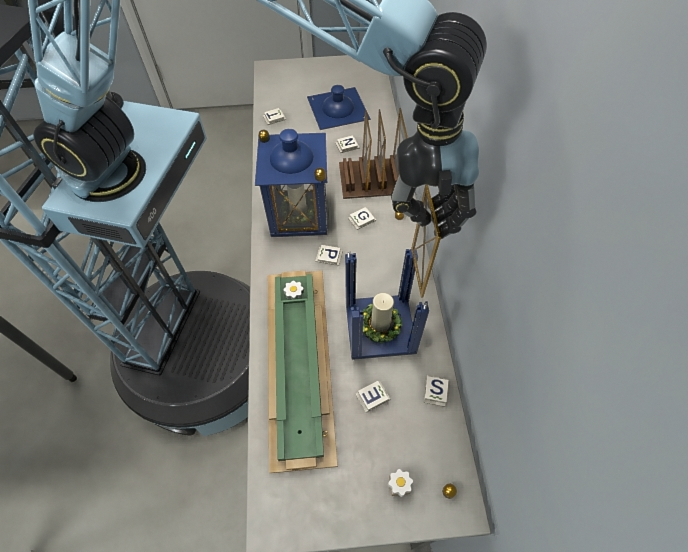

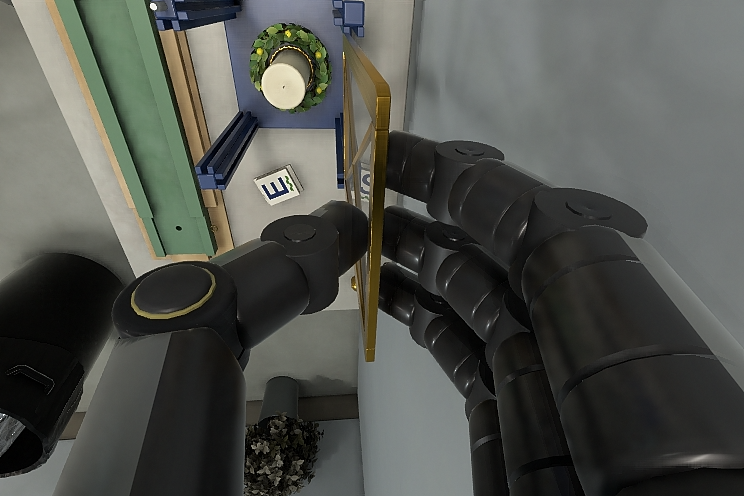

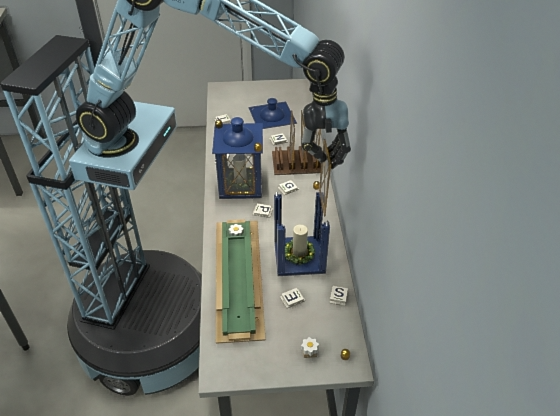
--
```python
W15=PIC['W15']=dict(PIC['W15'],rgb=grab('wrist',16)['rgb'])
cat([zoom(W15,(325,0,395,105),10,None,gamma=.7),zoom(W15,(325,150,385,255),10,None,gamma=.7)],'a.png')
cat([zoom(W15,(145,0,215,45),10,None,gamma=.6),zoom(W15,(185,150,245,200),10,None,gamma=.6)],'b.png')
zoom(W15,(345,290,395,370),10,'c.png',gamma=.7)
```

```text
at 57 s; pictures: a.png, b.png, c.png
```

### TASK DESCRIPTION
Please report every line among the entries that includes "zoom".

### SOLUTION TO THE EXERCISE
cat([zoom(W15,(325,0,395,105),10,None,gamma=.7),zoom(W15,(325,150,385,255),10,None,gamma=.7)],'a.png')
cat([zoom(W15,(145,0,215,45),10,None,gamma=.6),zoom(W15,(185,150,245,200),10,None,gamma=.6)],'b.png')
zoom(W15,(345,290,395,370),10,'c.png',gamma=.7)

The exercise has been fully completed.